Сильные пальцы Кэптена осторожно погладили её шею, соскользнули на спину. Висок опалил горячий шёпот:
— Руз… если бы ты знала, что я почувствовал, когда увидел тебя там, на полу…
— Что… почувствовал? — не дыша, прошептала она.
— Я люблю тебя, — прижал он её сильнее.
Счастье захлестнуло Нику с головой, лишило речи. Сердце грозилось выскочить из груди. Боль притупилась, отступила.

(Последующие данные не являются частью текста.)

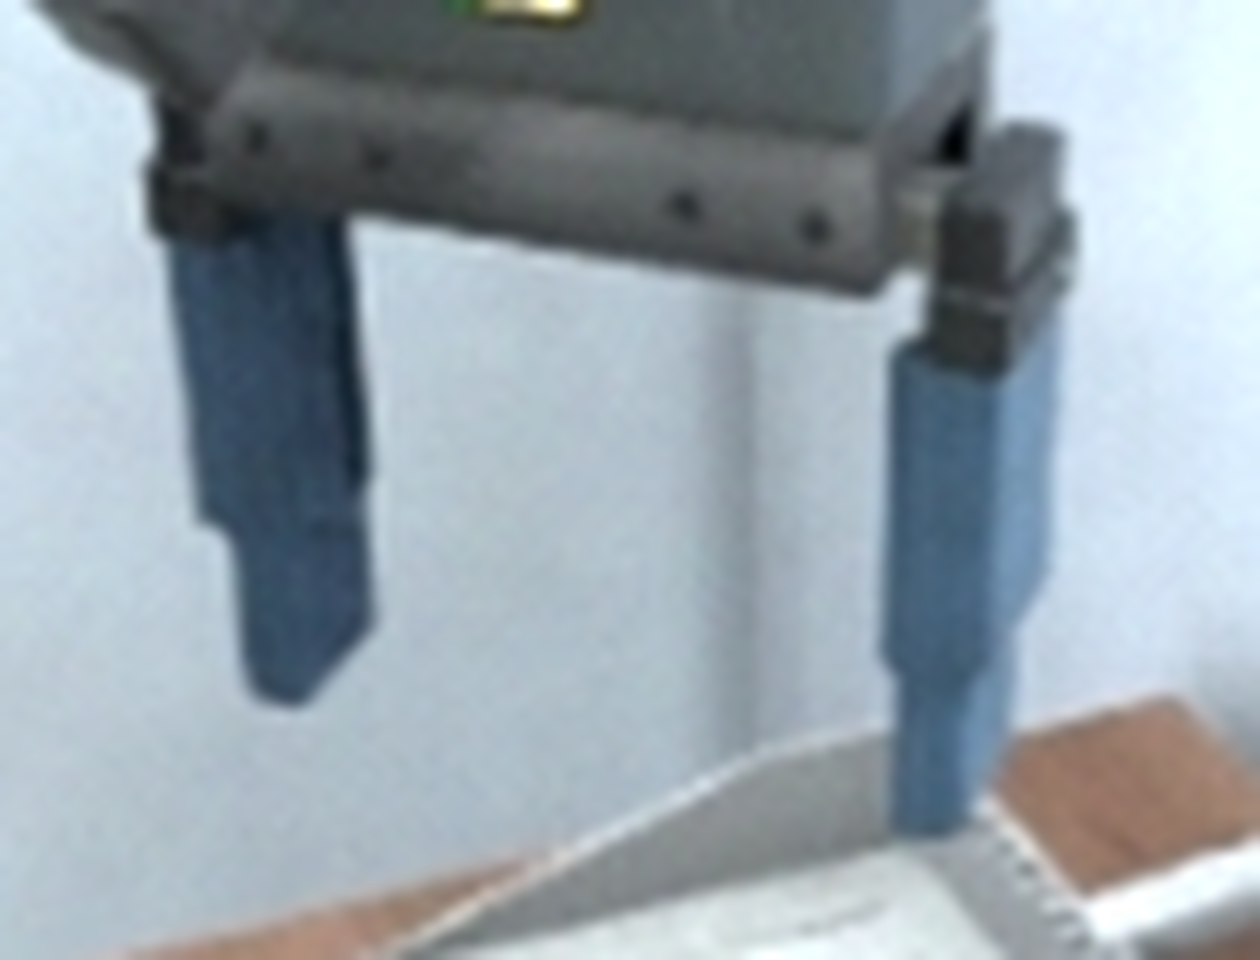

— Ты нужна мне, Руз… на всю оставшуюся жизнь… только ты одна. Если бы я мог, в тот же час испросил бы твоей руки у тётушки Филиппины, возвестил бы о нашей помолвке. Но нужно подождать год, всего один год. Только тогда я смогу надеть на твой палец родовое кольцо Ван дер Мееров.
Мужчина отстранил Нику и посмотрел в её искрящиеся счастьем глаза:
— Ты подождёшь год? — напрягся в ожидании ответа. В глазах мелькнула тревога.
— Да, — ответила девушка, ни секунды не сомневаясь.
Потянулась к нему, обняла за шею. Ощутила на своём лице обжигающие губы и колкую щетину.
Поцелуй был осторожным, нежным, волнующим. Поцелуй-желание, поцелуй-обещание.
Звуки окружающего мира увязли в тишине; время остановилось.
Жаркое, пьянящее дыхание — одно на двоих. Неистовое биение пульса. Сладкое предвкушение.
По телу мужчины пробежала тёплая волна дрожи, откликнулась судорожным девичьим вздохом.
Поцелуй углубился, стал откровенным, объятия — крепкими.
Ника растворилась в горячем дыхании любимого, вкусе его губ, напоре, жадности. Млела от охватившего её непомерного восторга и блаженства. Хотелось ни в чём не сомневаться, не скрывать своих желаний и чувств. Хотелось любить открыто, не таясь.
Хотелось рассказать любимому о шантаже Мейндерта Готскенса, о своих сомнениях и опасениях.
Хотелось сбросить камень с души, поделиться сокровенным, рассказать о себе, о той, кем она была до перевоплощения, и через что пришлось ей пройти, чтобы не потерять себя.
Хотелось не прятать глаза, смотреть прямо, зная, что тебя поймут, не осудят, простят.
Они не слышали, как открылась дверь. Раздались звучные хлопки ладоней, и громкий голос насмешливо произнёс:
— Браво, господа! И до какой же поры вы намеревались морочить мне голову?
В дверном проёме стоял багровый Ван дер Ваал. Из-за его плеча выглядывала не менее красная Лина и растерянно бормотала:
— Нельзя… хозяйка не принимают… спят…
Расширенные, налившиеся кровью глаза нувориша сузились. Он шагнул в покой и с силой захлопнул дверь.